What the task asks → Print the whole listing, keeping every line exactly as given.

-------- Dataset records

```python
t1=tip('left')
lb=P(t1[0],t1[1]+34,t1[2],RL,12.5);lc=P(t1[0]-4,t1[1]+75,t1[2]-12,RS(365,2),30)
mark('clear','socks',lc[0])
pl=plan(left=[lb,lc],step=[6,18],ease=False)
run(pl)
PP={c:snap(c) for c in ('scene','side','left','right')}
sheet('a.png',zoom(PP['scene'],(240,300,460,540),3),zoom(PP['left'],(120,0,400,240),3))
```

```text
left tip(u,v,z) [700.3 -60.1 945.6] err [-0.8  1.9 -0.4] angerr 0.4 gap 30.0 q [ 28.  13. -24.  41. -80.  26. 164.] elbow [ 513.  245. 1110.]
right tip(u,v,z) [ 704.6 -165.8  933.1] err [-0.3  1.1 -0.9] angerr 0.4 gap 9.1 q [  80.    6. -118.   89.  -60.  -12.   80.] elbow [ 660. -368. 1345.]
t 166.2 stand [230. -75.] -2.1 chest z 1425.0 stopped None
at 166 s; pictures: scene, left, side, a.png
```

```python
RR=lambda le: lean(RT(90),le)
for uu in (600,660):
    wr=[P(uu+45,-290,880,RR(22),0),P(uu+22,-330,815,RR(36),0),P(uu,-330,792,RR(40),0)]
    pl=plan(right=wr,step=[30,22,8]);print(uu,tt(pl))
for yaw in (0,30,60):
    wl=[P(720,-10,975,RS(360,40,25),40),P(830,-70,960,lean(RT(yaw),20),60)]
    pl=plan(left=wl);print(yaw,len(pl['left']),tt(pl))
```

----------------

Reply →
```python
t1=tip('left')
lb=P(t1[0],t1[1]+34,t1[2],RL,12.5);lc=P(t1[0]-4,t1[1]+75,t1[2]-12,RS(365,2),30)
mark('clear','socks',lc[0])
pl=plan(left=[lb,lc],step=[6,18],ease=False)
run(pl)
PP={c:snap(c) for c in ('scene','side','left','right')}
sheet('a.png',zoom(PP['scene'],(240,300,460,540),3),zoom(PP['left'],(120,0,400,240),3))
```

```text
left tip(u,v,z) [700.3 -60.1 945.6] err [-0.8  1.9 -0.4] angerr 0.4 gap 30.0 q [ 28.  13. -24.  41. -80.  26. 164.] elbow [ 513.  245. 1110.]
right tip(u,v,z) [ 704.6 -165.8  933.1] err [-0.3  1.1 -0.9] angerr 0.4 gap 9.1 q [  80.    6. -118.   89.  -60.  -12.   80.] elbow [ 660. -368. 1345.]
t 166.2 stand [230. -75.] -2.1 chest z 1425.0 stopped None
at 166 s; pictures: scene, left, side, a.png
```

```python
RR=lambda le: lean(RT(90),le)
for uu in (600,660):
    wr=[P(uu+45,-290,880,RR(22),0),P(uu+22,-330,815,RR(36),0),P(uu,-330,792,RR(40),0)]
    pl=plan(right=wr,step=[30,22,8]);print(uu,tt(pl))
for yaw in (0,30,60):
    wl=[P(720,-10,975,RS(360,40,25),40),P(830,-70,960,lean(RT(yaw),20),60)]
    pl=plan(left=wl);print(yaw,len(pl['left']),tt(pl))
```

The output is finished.